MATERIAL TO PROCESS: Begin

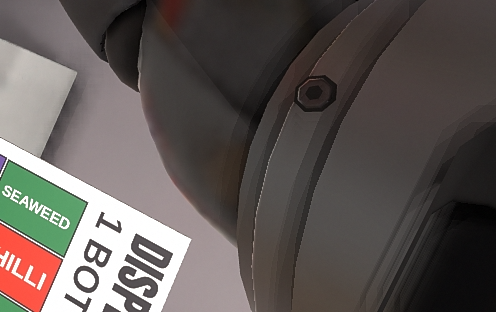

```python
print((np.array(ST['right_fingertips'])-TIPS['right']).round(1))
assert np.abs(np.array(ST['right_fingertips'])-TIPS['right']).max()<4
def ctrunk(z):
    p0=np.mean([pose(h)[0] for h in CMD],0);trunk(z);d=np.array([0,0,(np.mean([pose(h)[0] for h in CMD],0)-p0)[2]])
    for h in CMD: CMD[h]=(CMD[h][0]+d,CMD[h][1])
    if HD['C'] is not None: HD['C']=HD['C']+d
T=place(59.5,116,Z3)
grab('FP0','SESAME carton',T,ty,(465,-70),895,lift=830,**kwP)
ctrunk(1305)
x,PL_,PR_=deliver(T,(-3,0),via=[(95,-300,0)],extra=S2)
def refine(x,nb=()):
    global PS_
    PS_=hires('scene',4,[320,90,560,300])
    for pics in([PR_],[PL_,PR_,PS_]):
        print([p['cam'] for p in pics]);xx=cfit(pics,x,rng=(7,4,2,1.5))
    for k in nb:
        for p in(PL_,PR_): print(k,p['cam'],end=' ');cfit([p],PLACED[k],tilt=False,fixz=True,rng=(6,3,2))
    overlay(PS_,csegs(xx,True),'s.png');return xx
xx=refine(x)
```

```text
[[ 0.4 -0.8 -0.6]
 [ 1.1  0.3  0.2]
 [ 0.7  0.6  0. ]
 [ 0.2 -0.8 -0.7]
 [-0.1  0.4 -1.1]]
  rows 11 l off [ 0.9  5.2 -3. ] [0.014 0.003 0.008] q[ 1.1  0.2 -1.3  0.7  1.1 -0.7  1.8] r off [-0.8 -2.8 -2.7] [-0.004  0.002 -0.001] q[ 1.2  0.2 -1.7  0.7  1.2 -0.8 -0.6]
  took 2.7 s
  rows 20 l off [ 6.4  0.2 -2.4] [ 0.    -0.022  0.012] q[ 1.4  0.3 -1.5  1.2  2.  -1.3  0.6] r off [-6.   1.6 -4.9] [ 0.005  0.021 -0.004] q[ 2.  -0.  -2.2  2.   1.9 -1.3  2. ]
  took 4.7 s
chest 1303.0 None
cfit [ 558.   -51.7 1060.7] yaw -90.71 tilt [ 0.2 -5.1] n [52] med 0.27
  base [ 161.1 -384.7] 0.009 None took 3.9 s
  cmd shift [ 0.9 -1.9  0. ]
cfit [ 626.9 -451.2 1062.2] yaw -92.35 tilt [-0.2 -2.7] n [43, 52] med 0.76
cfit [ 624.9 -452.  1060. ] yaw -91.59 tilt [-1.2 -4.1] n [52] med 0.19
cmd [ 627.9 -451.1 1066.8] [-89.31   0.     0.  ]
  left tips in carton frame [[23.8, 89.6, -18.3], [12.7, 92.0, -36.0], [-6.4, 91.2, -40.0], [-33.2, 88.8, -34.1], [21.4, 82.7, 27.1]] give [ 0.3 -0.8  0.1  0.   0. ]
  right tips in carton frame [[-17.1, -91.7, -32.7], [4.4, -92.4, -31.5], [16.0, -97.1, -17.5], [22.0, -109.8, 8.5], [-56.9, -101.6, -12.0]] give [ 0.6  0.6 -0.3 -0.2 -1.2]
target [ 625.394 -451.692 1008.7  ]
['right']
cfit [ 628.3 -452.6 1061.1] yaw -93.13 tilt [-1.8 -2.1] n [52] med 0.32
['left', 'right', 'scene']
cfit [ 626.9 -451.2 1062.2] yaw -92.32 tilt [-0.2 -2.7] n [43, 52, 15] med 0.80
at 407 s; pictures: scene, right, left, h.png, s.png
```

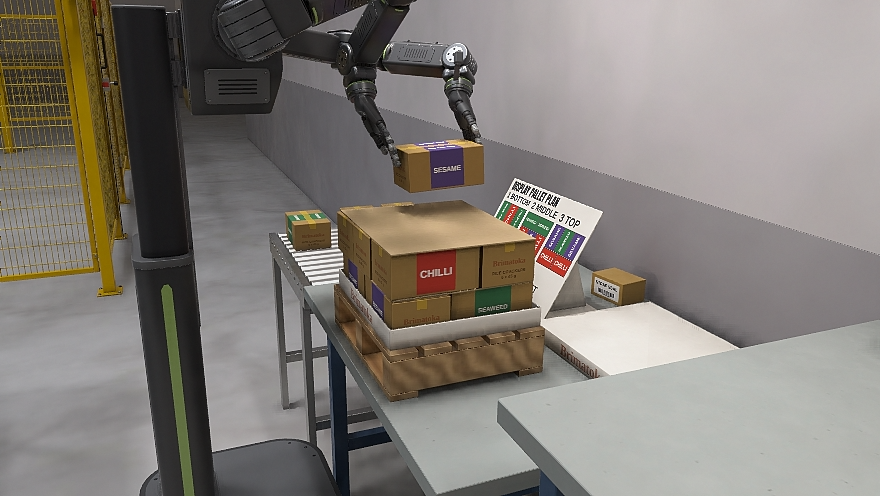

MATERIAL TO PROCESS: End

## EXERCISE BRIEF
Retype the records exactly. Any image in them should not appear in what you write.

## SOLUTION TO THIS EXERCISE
```python
print((np.array(ST['right_fingertips'])-TIPS['right']).round(1))
assert np.abs(np.array(ST['right_fingertips'])-TIPS['right']).max()<4
def ctrunk(z):
    p0=np.mean([pose(h)[0] for h in CMD],0);trunk(z);d=np.array([0,0,(np.mean([pose(h)[0] for h in CMD],0)-p0)[2]])
    for h in CMD: CMD[h]=(CMD[h][0]+d,CMD[h][1])
    if HD['C'] is not None: HD['C']=HD['C']+d
T=place(59.5,116,Z3)
grab('FP0','SESAME carton',T,ty,(465,-70),895,lift=830,**kwP)
ctrunk(1305)
x,PL_,PR_=deliver(T,(-3,0),via=[(95,-300,0)],extra=S2)
def refine(x,nb=()):
    global PS_
    PS_=hires('scene',4,[320,90,560,300])
    for pics in([PR_],[PL_,PR_,PS_]):
        print([p['cam'] for p in pics]);xx=cfit(pics,x,rng=(7,4,2,1.5))
    for k in nb:
        for p in(PL_,PR_): print(k,p['cam'],end=' ');cfit([p],PLACED[k],tilt=False,fixz=True,rng=(6,3,2))
    overlay(PS_,csegs(xx,True),'s.png');return xx
xx=refine(x)
```

```text
[[ 0.4 -0.8 -0.6]
 [ 1.1  0.3  0.2]
 [ 0.7  0.6  0. ]
 [ 0.2 -0.8 -0.7]
 [-0.1  0.4 -1.1]]
  rows 11 l off [ 0.9  5.2 -3. ] [0.014 0.003 0.008] q[ 1.1  0.2 -1.3  0.7  1.1 -0.7  1.8] r off [-0.8 -2.8 -2.7] [-0.004  0.002 -0.001] q[ 1.2  0.2 -1.7  0.7  1.2 -0.8 -0.6]
  took 2.7 s
  rows 20 l off [ 6.4  0.2 -2.4] [ 0.    -0.022  0.012] q[ 1.4  0.3 -1.5  1.2  2.  -1.3  0.6] r off [-6.   1.6 -4.9] [ 0.005  0.021 -0.004] q[ 2.  -0.  -2.2  2.   1.9 -1.3  2. ]
  took 4.7 s
chest 1303.0 None
cfit [ 558.   -51.7 1060.7] yaw -90.71 tilt [ 0.2 -5.1] n [52] med 0.27
  base [ 161.1 -384.7] 0.009 None took 3.9 s
  cmd shift [ 0.9 -1.9  0. ]
cfit [ 626.9 -451.2 1062.2] yaw -92.35 tilt [-0.2 -2.7] n [43, 52] med 0.76
cfit [ 624.9 -452.  1060. ] yaw -91.59 tilt [-1.2 -4.1] n [52] med 0.19
cmd [ 627.9 -451.1 1066.8] [-89.31   0.     0.  ]
  left tips in carton frame [[23.8, 89.6, -18.3], [12.7, 92.0, -36.0], [-6.4, 91.2, -40.0], [-33.2, 88.8, -34.1], [21.4, 82.7, 27.1]] give [ 0.3 -0.8  0.1  0.   0. ]
  right tips in carton frame [[-17.1, -91.7, -32.7], [4.4, -92.4, -31.5], [16.0, -97.1, -17.5], [22.0, -109.8, 8.5], [-56.9, -101.6, -12.0]] give [ 0.6  0.6 -0.3 -0.2 -1.2]
target [ 625.394 -451.692 1008.7  ]
['right']
cfit [ 628.3 -452.6 1061.1] yaw -93.13 tilt [-1.8 -2.1] n [52] med 0.32
['left', 'right', 'scene']
cfit [ 626.9 -451.2 1062.2] yaw -92.32 tilt [-0.2 -2.7] n [43, 52, 15] med 0.80
at 407 s; pictures: scene, right, left, h.png, s.png
```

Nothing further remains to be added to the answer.